Friday, September 29, 2017
Displaced Fort Bend students still participating in fair
Displaced Fort Bend students still participating in fair.

ROSENBERG, Texas (KTRK) -- With the water rising due to Hurricane Harvey, FFA students in Fort Bend County were worried about their families and friends. After the people were accounted for, all students could do was hope their steers, goats and other animals would survive.

"It's been a bumpy road getting here," Ridge Point Hugh School Ag teacher Kathryn Bremer said.

Bremer wasn't sure her students and their animals would make it to the county fair, which they've worked for all year.

The students stepped up to help their animals and each other.

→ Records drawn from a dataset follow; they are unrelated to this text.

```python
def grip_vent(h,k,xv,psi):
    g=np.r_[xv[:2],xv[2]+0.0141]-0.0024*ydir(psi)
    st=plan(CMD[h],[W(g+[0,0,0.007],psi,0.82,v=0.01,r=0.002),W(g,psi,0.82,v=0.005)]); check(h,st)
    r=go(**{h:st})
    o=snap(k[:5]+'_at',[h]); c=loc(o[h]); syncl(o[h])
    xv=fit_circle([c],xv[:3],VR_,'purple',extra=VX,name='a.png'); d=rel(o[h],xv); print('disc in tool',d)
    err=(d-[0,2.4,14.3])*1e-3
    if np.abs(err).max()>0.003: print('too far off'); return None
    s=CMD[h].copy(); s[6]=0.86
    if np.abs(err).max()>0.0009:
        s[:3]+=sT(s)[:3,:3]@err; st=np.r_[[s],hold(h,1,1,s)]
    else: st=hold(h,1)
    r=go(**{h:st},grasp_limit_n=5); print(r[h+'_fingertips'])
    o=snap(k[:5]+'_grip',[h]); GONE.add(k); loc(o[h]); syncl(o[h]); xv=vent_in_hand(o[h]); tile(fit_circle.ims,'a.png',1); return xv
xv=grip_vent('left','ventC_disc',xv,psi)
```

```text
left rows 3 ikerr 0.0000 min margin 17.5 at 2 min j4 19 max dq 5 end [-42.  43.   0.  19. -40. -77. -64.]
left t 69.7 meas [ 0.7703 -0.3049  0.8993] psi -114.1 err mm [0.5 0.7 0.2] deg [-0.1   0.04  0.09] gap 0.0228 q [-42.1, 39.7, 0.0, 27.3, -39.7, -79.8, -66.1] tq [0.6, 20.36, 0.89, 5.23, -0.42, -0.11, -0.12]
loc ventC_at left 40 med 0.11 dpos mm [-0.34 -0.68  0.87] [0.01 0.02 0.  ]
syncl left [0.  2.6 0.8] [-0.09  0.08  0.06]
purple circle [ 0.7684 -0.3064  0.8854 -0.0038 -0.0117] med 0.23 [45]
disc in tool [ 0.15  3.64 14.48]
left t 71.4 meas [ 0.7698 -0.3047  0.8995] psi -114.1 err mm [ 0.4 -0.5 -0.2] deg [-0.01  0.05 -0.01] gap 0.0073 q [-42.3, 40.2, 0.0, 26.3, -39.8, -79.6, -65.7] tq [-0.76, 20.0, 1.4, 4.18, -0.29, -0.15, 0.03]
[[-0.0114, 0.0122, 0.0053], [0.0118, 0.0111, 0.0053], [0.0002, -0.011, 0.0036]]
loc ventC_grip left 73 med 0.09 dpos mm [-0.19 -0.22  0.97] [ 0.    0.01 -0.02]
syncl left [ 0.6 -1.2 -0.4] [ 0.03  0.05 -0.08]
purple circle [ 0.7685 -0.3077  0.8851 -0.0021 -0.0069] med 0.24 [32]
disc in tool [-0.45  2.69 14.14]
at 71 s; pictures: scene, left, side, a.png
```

Senior Alyssa Bowen was able to make it to the school barn while no other students could. Her family took care of 30 animals, feeding and watering them all for days.

"I texted them every evening and told them their animals were fed and watered and they were OK," Bowen said.

With the animals taken care of, other students like Ryan Williams, started organizing to help humans in need. He dispatched FFA volunteers to help people begin repairs.

"We were able to dispatch people all over Katy, the north side of Houston and down here in Fort Bend County as well," Williams said. "I figured it was the perfect opportunity to take action against such devastation. It was something way surpassing what I even was imagining."

Some families participating in the fair are still out of their homes.

The Mueths in Needville are taking a break from repairs to show some livestock.

"A lot of good memories here and a lot of responsibility and things these kids learn," Brian Mueth said.

The Mueths expect to be back in their home in a few weeks.

Other students like Tyler Hand have a longer wait. He's hoping to be back home by Christmas.

"That's what we're hoping. Christmas at the latest," he said.

To outsiders, it may seem like no big deal. The livestock show looks like so many others.

But for these kids, it's a much needed taste of normal in what's been a horribly abnormal few weeks.

"Even though I don't have a home to go to, or even though I don't have a house or roof over my head, it's breathtaking to come out to the barn and see even through all this I can still perform my responsibilities and raise something like this," Hand said.